Rising corporate debt, vulnerabilities in short-term wholesale funding markets and commercial real estate were among several risks flagged by the Financial Stability Oversight Council in its annual report released today. The reported noted that “risks to U.S. financial stability remain elevated compared to last year,” and that “the global outlook for economic recovery is uncertain, depending on the severity and the duration of the ongoing pandemic.”

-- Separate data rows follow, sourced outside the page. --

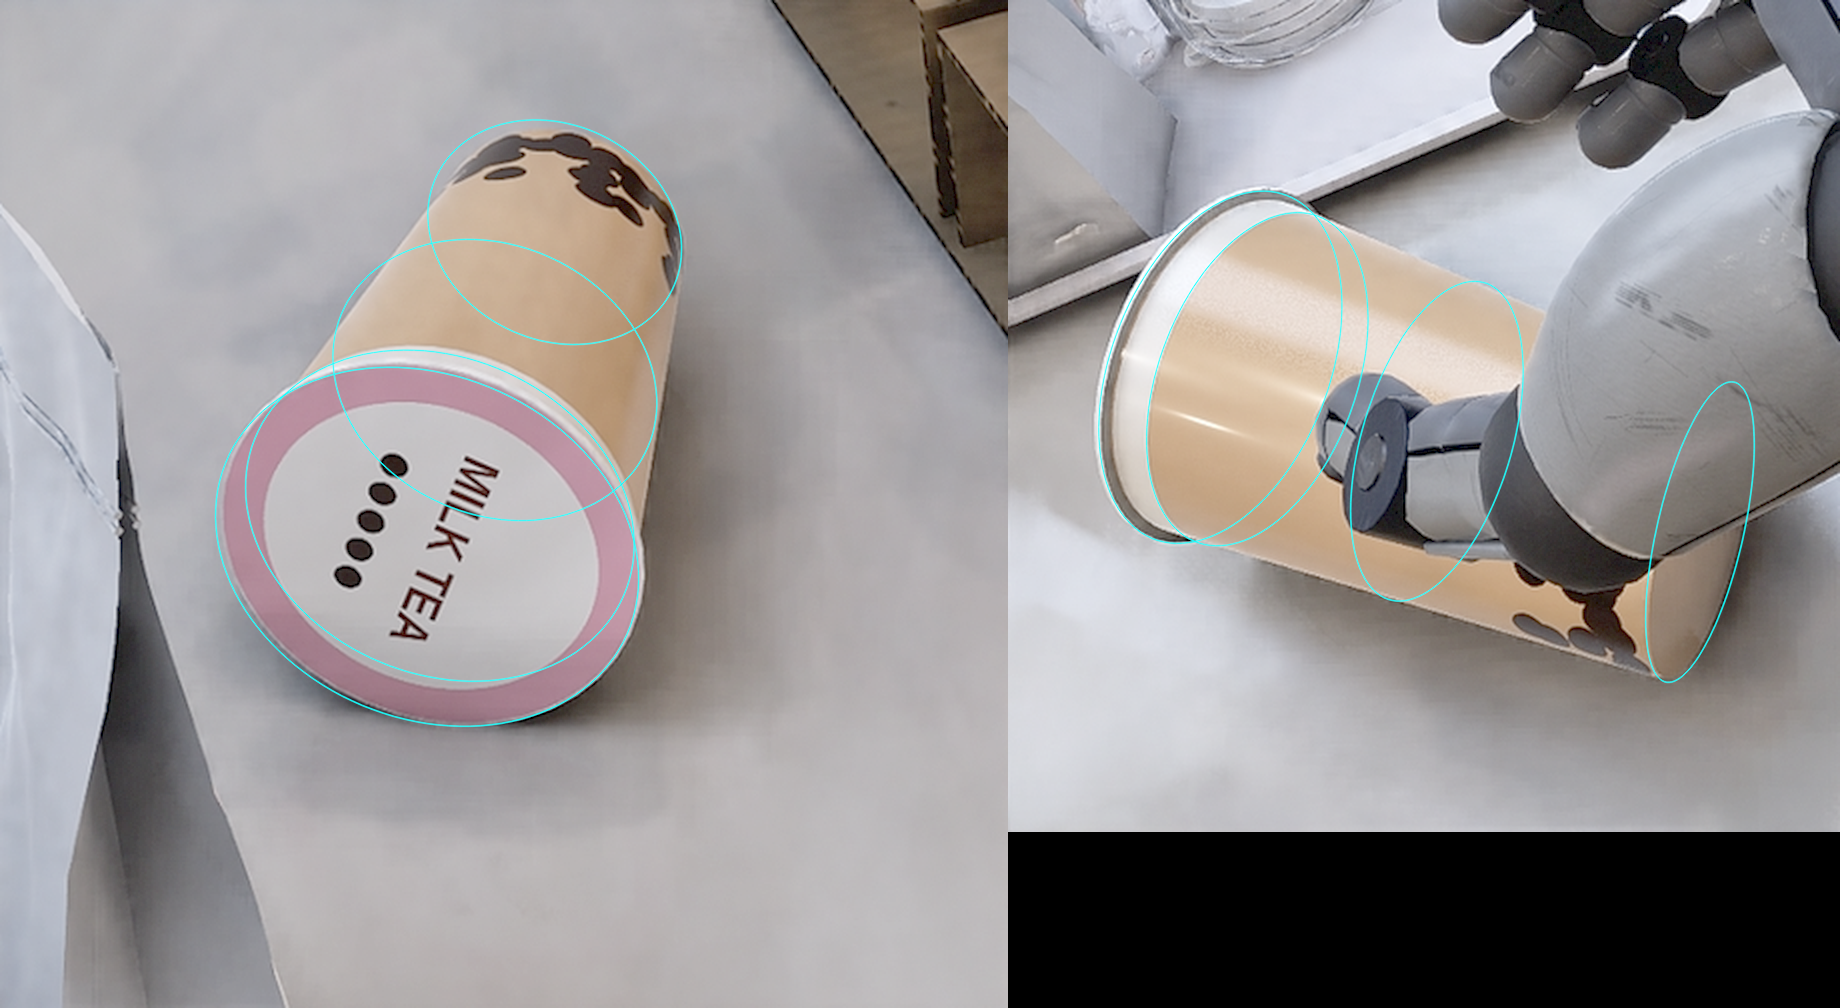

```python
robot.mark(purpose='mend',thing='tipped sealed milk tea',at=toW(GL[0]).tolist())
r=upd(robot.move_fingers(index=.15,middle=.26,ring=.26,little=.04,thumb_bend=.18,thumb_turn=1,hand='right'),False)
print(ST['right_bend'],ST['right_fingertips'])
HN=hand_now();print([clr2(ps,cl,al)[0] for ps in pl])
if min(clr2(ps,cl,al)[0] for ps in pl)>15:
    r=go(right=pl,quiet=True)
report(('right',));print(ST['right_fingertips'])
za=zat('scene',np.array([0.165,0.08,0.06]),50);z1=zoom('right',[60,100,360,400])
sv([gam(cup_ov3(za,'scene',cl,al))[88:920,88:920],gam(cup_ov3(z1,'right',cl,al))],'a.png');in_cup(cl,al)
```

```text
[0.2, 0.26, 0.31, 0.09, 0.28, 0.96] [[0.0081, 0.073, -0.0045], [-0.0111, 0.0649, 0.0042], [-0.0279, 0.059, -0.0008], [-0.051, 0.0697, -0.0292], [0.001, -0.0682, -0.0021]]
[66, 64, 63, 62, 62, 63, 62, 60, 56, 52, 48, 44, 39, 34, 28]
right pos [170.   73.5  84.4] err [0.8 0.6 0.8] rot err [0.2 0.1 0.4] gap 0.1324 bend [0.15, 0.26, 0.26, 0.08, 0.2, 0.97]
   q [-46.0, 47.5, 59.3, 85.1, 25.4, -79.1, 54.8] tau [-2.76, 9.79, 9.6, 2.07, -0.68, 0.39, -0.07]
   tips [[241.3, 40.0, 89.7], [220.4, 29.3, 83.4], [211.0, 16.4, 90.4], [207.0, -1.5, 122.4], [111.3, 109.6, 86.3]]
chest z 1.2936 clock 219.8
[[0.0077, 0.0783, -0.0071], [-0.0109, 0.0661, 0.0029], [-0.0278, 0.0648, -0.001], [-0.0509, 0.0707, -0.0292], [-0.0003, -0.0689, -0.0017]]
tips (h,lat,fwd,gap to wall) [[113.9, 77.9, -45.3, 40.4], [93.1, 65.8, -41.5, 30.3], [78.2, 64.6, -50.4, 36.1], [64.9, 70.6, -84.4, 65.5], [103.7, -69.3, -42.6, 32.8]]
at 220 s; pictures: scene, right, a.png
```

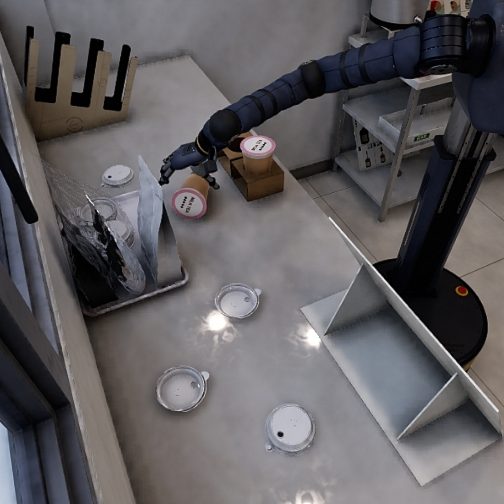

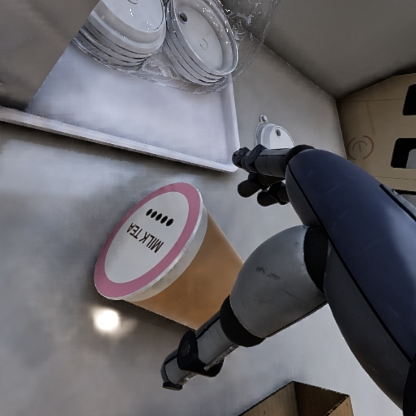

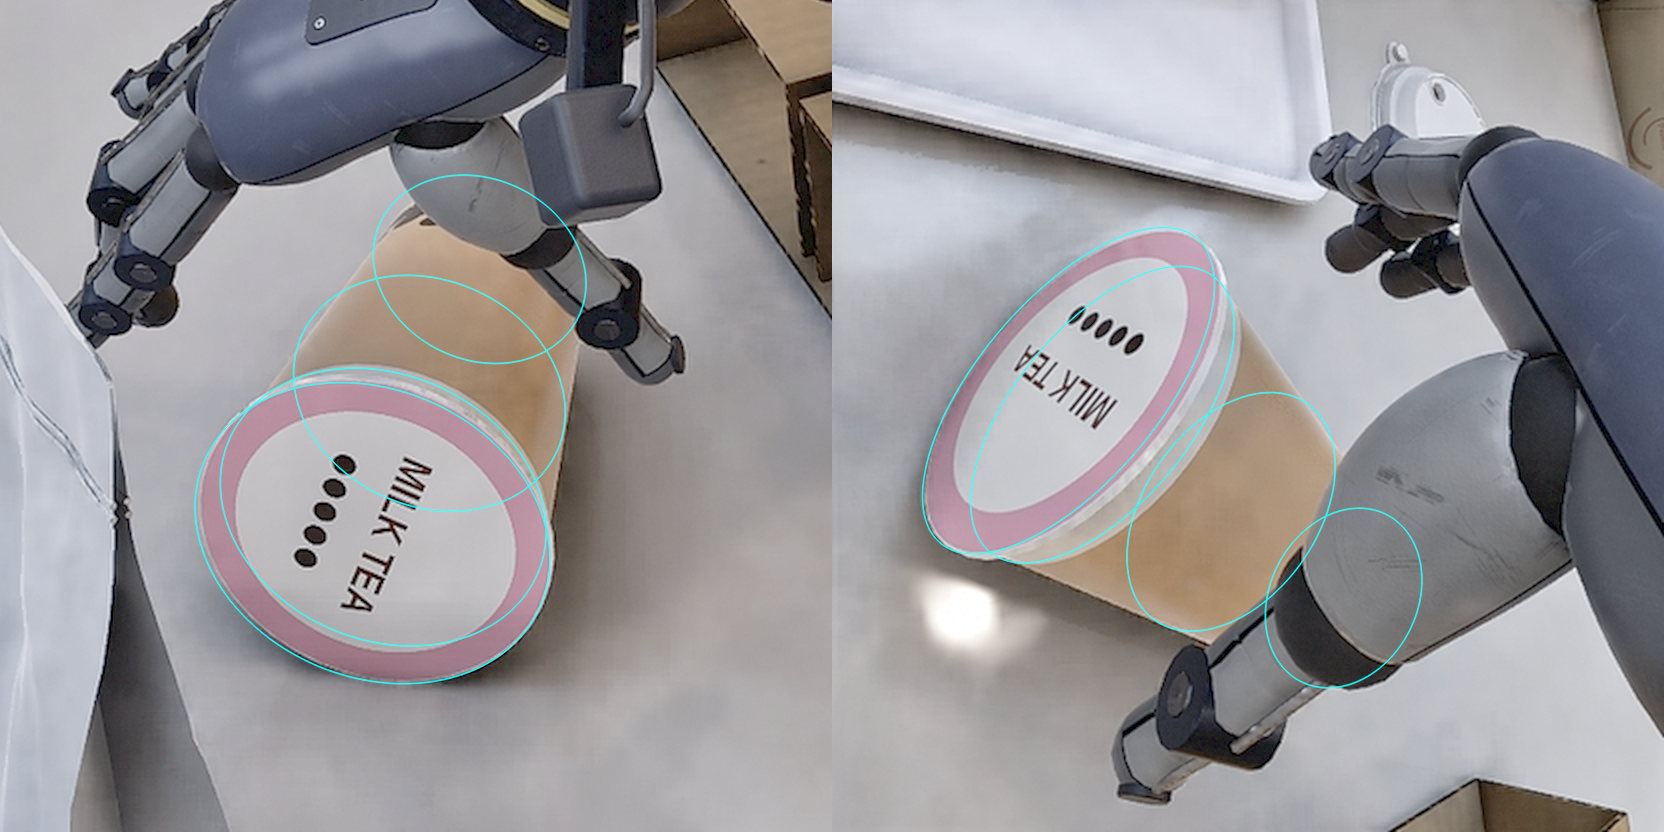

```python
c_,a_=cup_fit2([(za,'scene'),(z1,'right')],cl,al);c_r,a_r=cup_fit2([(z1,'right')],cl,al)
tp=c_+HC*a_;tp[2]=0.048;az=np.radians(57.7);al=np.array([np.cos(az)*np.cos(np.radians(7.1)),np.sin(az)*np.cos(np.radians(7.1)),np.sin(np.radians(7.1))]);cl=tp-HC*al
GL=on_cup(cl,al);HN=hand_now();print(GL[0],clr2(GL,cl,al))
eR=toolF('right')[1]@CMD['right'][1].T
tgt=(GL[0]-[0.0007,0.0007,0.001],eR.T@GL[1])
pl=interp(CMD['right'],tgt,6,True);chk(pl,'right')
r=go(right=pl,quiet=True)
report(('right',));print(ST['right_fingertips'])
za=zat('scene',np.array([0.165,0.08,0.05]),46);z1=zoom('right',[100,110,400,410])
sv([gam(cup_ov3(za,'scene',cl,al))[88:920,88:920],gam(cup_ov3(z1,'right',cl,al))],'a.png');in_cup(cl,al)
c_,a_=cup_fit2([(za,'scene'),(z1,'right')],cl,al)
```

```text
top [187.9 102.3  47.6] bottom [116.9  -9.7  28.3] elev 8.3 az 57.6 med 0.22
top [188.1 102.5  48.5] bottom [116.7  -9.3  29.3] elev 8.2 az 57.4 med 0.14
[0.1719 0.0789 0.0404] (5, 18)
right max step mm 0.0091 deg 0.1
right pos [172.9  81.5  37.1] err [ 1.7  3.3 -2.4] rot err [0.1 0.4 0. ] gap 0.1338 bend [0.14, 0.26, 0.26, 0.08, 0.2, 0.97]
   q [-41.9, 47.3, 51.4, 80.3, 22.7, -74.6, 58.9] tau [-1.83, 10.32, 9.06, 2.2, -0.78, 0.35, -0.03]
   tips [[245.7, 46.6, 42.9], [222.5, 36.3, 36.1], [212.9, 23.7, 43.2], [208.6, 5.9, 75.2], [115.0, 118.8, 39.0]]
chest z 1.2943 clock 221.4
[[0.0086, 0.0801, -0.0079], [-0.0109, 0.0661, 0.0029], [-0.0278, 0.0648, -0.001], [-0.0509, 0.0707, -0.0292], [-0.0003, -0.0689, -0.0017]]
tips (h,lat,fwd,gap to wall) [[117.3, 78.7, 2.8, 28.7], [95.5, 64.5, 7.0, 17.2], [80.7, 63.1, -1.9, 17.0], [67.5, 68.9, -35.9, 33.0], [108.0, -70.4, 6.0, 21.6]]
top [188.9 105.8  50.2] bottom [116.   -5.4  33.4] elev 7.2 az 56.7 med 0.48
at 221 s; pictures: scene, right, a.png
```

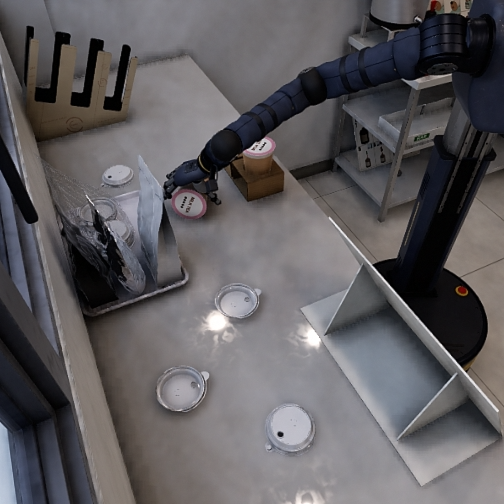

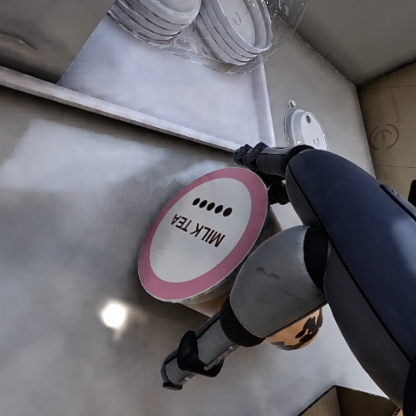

FSOC noted that corporate debt relative to U.S. GDP was already at historic highs before the COVID-19 pandemic began, and that since March, nearly $2 trillion in nonfinancial corporate debt has been downgraded, while default rates on leveraged loans and corporate bonds have increased. Meanwhile, FSOC observed “potentially significant structural vulnerabilities” in short-term funding markets, and called on regulators to review—among other things—the vulnerability of large-scale redemptions in prime and tax-exempt money market funds, and take “appropriate measures” to address them.

With regard to real estate, FSOC cautioned that CRE remains vulnerable to defaults and declines in valuations—which could leave creditor banks vulnerable to losses and write-downs and ultimately lead to credit tightening. In a statement responding to the report today—and acknowledging the banking industry’s strong response to the pandemic—FDIC Chairman Jelena McWilliams addressed the CRE sector in particular. She emphasized that “the composition of the industry’s CRE holdings is different today than in the last crisis.”

In particular, she noted that aggregate concentrations for CRE loans are lower than they were in the lead-up to the 2008 financial crisis. “We continue to urge banks to work with their borrowers and confirm that they have significant flexibility to do so,” McWilliams said.